NCC Group Monthly Threat Pulse – September 2022
- Ransomware attacks on the rise in September, with 26% increase on previous month
- Lockbit 3.0 steals a march (105 victims), followed by BlackBasta (19 victims)
- IceFire goes quiet and new threat actor, Sparta, emerges
- Industrials (28%), Consumer Cyclicals (14%), and Technology (9%) remain most targeted sectors
Analysis from NCC Group’s Global Threat Intelligence team showed a marked increase in ransomware attacks in September with 202 attacks - a 26% increase from the 160 reported in August.
The Monthly Threat Pulse also revealed further turbulence amongst threat actors, months after Conti disbanded and Lockbit rebranded. In September, Lockbit 3.0 was responsible for 52% of all attacks, a 62% increase in attacks compared to August. Its total of 105 incidents marks the largest increase in total victims for the group since January - suggesting Lockbit 3.0 is ramping up its activity.
Though dwarfed by Lockbit 3.0’s victim count, BlackBasta claimed second position this month with 19 attacks.
Despite only emerging in March, IceFire was not present in September’s analysis and with its leak site currently inaccessible, it is thought the group has discontinued operations or has been forced offline by law enforcement.
Claiming the fourth most active spot, just behind BlackCat was new entrant Sparta.
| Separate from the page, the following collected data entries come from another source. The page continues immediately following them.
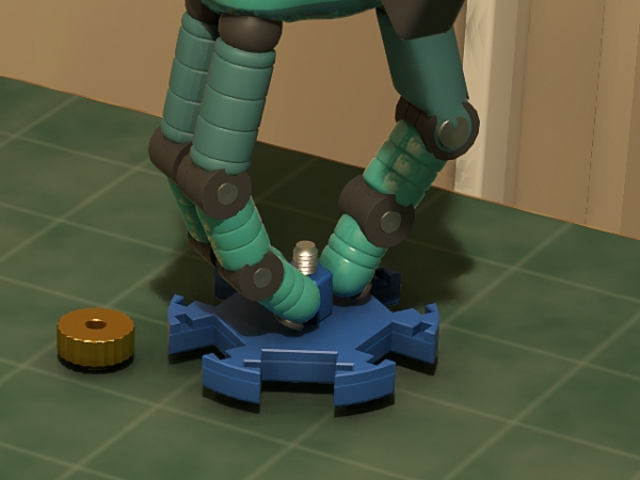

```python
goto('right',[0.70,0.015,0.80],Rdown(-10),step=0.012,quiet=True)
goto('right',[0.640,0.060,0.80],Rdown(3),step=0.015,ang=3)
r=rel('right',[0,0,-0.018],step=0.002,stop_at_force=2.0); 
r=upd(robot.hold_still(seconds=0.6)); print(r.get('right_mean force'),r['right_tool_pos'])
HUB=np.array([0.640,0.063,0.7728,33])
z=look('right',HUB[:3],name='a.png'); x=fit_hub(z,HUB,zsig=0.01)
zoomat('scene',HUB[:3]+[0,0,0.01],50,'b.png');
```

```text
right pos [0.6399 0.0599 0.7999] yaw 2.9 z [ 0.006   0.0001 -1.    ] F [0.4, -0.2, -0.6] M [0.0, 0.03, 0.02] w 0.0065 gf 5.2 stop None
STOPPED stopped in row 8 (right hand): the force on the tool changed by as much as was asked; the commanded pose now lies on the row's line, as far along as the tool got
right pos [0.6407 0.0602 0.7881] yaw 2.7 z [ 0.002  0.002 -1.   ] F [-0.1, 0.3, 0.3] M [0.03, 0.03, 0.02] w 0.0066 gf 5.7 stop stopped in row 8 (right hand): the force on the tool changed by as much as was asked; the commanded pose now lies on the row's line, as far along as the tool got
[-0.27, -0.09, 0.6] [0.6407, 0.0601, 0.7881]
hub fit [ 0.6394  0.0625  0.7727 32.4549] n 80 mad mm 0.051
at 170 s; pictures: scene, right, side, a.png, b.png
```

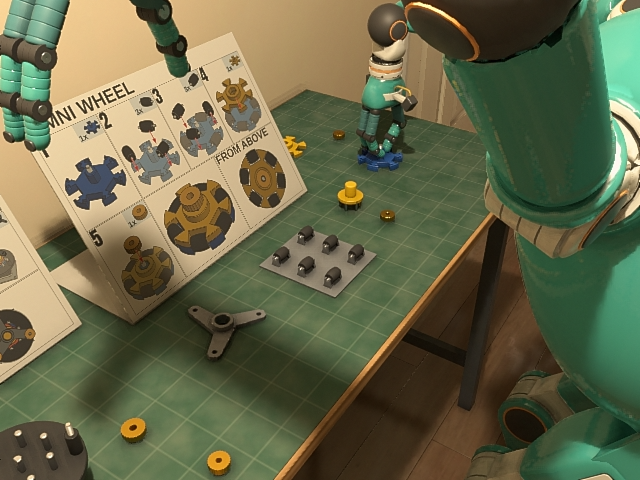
With 12 victims reported in one day and 14 over the course of the month, the group has emerged onto the ransomware scene with an explosive start. Observations suggest it is currently solely targeting Spain-based entities, suggesting it is a Spanish-speaking organised crime group.
Sector trends remained consistent with previous months, with Industrials continuing to be the most targeted sector with 57 incidents (28%), followed by Consumer Cyclicals with 29 incidents (14%), and Technology with 19 (9%).
Taking a regional perspective, Europe claimed the spot for most attacks this month with 85 incidents (42%), with North America suffering 72 (35%), and Asia 23 attacks in total (11%).
Spotlight on China
September saw concerted efforts from China to adopt widespread cyber espionage campaigns to push nationalistic objectives forward. Security research reports, news headlines, and strategic decisions by Governments, suggest that the threat posed by Chinese APTs (Advanced Persistent Threats) is apparent and present.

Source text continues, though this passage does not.